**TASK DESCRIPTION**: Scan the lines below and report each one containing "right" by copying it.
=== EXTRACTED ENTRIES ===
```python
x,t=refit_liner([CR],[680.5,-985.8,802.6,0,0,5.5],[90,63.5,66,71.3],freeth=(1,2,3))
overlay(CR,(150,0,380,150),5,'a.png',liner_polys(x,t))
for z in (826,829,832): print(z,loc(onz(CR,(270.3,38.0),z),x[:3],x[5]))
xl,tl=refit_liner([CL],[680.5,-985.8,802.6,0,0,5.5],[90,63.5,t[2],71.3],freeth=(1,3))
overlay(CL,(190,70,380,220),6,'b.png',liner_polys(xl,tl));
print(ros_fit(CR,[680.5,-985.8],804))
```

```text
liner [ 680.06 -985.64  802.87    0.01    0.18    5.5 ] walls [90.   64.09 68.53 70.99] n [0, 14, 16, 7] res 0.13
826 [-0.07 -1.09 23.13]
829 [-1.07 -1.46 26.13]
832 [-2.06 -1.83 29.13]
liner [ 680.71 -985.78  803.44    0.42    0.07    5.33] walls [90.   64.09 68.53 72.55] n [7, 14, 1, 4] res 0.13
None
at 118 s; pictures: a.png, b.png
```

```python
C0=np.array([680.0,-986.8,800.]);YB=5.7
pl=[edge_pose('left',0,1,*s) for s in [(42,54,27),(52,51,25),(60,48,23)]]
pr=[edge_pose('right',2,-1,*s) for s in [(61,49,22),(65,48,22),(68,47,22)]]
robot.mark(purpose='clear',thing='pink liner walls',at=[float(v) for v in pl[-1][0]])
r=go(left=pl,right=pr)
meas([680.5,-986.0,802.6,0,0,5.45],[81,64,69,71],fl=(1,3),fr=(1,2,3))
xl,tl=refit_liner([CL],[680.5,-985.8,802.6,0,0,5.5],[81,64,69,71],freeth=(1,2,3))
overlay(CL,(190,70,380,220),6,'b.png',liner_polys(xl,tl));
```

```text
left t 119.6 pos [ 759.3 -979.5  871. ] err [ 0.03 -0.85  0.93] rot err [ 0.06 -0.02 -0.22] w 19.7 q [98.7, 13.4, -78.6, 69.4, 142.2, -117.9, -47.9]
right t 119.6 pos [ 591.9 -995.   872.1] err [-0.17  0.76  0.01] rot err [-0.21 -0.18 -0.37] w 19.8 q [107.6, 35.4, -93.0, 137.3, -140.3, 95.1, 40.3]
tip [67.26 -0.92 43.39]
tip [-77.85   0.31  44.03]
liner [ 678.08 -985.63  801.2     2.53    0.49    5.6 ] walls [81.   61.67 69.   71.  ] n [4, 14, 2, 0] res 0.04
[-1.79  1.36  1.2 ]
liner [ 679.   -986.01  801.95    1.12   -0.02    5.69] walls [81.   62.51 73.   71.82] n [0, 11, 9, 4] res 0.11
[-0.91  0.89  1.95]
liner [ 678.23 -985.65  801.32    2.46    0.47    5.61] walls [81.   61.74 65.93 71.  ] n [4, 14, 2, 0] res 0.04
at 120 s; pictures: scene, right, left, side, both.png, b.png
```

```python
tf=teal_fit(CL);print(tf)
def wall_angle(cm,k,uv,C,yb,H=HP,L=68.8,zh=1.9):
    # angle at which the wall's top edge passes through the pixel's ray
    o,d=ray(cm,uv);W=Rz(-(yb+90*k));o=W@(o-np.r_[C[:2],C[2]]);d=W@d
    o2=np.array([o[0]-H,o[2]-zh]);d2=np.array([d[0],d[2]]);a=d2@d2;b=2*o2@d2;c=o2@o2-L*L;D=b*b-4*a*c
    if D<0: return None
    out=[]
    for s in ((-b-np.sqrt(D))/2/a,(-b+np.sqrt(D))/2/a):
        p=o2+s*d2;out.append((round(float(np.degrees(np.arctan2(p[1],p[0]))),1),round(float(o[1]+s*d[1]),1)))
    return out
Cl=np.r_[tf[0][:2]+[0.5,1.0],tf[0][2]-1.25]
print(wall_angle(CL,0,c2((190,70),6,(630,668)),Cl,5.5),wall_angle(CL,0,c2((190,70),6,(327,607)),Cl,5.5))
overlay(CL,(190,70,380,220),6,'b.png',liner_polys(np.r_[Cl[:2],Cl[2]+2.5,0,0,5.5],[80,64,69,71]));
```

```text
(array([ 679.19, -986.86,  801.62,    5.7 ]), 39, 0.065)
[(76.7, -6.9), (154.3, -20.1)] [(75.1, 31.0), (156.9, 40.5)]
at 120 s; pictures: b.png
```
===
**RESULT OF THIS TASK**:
pr=[edge_pose('right',2,-1,*s) for s in [(61,49,22),(65,48,22),(68,47,22)]]
r=go(left=pl,right=pr)
right t 119.6 pos [ 591.9 -995.   872.1] err [-0.17  0.76  0.01] rot err [-0.21 -0.18 -0.37] w 19.8 q [107.6, 35.4, -93.0, 137.3, -140.3, 95.1, 40.3]
at 120 s; pictures: scene, right, left, side, both.png, b.png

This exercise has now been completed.